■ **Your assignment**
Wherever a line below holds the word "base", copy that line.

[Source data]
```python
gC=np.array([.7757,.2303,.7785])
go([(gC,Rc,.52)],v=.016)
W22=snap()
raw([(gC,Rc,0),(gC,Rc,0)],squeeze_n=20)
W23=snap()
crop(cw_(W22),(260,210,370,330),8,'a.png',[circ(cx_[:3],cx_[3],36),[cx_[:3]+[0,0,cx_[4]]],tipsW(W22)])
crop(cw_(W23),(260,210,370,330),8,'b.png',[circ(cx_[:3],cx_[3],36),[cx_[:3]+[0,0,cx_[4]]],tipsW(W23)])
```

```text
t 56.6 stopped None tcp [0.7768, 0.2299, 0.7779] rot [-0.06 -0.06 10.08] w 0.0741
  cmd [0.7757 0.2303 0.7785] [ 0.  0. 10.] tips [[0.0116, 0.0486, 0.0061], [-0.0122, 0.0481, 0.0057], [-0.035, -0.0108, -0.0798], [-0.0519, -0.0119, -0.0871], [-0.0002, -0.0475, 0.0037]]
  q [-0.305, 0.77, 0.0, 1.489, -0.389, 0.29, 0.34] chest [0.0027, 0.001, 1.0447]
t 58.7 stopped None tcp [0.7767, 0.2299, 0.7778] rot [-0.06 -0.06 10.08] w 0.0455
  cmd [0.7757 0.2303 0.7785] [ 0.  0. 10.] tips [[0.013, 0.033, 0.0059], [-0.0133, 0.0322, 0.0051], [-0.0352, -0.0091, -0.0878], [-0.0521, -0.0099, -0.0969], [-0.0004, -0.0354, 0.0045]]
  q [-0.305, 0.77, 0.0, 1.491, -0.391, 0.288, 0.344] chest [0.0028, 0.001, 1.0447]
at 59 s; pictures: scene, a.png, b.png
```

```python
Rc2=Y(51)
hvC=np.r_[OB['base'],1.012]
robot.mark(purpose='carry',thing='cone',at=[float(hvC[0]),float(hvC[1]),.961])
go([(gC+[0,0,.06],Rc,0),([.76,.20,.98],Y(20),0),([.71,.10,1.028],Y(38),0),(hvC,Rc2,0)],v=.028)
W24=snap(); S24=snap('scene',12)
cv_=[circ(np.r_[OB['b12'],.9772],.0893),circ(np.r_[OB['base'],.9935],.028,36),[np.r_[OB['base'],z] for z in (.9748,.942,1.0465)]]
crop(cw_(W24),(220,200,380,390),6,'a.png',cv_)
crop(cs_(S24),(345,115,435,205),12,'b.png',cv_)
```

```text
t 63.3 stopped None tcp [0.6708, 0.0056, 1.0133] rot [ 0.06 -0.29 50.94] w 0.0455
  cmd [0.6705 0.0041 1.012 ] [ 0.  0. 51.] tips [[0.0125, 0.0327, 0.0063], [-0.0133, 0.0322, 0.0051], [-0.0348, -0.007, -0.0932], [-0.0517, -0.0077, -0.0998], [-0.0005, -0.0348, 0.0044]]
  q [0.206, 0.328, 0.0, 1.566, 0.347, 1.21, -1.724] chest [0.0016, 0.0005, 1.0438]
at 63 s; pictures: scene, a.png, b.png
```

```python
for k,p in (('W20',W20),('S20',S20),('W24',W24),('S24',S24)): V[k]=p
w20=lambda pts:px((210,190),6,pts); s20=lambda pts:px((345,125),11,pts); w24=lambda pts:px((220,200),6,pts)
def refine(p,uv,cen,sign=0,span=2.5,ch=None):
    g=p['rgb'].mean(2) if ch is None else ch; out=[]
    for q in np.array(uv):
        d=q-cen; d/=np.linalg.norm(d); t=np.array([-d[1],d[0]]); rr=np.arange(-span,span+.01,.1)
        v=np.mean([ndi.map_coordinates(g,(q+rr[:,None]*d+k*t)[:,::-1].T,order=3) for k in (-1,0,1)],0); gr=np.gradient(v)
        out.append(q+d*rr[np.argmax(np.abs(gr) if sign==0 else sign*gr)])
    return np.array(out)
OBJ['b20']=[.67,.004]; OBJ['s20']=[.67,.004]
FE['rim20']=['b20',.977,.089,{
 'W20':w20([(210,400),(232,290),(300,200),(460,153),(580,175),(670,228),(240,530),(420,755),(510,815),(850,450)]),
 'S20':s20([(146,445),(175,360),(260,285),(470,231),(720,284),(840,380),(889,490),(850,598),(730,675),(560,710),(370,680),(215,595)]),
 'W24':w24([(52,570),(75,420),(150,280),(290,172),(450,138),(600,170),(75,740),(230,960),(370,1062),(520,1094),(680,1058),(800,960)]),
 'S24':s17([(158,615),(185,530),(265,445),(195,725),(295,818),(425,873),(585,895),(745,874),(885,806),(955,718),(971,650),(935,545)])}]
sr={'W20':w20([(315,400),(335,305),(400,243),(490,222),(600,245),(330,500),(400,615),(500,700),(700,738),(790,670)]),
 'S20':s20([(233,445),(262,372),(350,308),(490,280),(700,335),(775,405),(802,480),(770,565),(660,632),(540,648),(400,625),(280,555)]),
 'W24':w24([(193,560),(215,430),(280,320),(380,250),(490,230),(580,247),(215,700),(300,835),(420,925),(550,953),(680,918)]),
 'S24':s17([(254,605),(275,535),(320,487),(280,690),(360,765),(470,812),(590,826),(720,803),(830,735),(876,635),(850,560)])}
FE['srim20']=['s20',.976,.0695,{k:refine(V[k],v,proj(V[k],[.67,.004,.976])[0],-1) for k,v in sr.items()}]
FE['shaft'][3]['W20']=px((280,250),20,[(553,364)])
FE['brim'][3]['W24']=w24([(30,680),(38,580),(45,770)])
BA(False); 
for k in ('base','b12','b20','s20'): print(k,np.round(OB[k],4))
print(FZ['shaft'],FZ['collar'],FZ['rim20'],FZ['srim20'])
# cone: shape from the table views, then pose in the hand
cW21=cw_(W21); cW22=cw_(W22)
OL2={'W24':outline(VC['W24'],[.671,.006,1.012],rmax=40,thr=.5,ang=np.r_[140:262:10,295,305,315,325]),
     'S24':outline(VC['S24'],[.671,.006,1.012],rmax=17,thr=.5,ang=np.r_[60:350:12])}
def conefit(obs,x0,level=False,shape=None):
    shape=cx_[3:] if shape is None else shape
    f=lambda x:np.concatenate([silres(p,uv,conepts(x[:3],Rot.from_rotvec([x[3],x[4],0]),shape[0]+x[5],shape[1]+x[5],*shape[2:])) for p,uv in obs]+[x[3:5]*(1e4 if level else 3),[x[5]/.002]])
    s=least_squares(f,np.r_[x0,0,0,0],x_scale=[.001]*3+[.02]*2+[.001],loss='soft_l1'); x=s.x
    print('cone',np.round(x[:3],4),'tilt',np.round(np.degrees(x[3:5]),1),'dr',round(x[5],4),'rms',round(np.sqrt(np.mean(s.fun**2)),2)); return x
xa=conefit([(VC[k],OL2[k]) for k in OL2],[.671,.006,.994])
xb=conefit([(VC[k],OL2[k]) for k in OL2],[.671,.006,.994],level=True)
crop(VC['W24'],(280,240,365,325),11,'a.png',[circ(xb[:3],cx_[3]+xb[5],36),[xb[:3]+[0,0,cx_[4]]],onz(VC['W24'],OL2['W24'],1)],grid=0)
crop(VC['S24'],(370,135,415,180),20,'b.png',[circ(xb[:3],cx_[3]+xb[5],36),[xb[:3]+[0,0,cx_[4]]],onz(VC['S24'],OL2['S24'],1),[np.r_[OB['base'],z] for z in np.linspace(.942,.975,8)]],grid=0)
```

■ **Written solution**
hvC=np.r_[OB['base'],1.012]
cv_=[circ(np.r_[OB['b12'],.9772],.0893),circ(np.r_[OB['base'],.9935],.028,36),[np.r_[OB['base'],z] for z in (.9748,.942,1.0465)]]
for k in ('base','b12','b20','s20'): print(k,np.round(OB[k],4))
crop(VC['S24'],(370,135,415,180),20,'b.png',[circ(xb[:3],cx_[3]+xb[5],36),[xb[:3]+[0,0,cx_[4]]],onz(VC['S24'],OL2['S24'],1),[np.r_[OB['base'],z] for z in np.linspace(.942,.975,8)]],grid=0)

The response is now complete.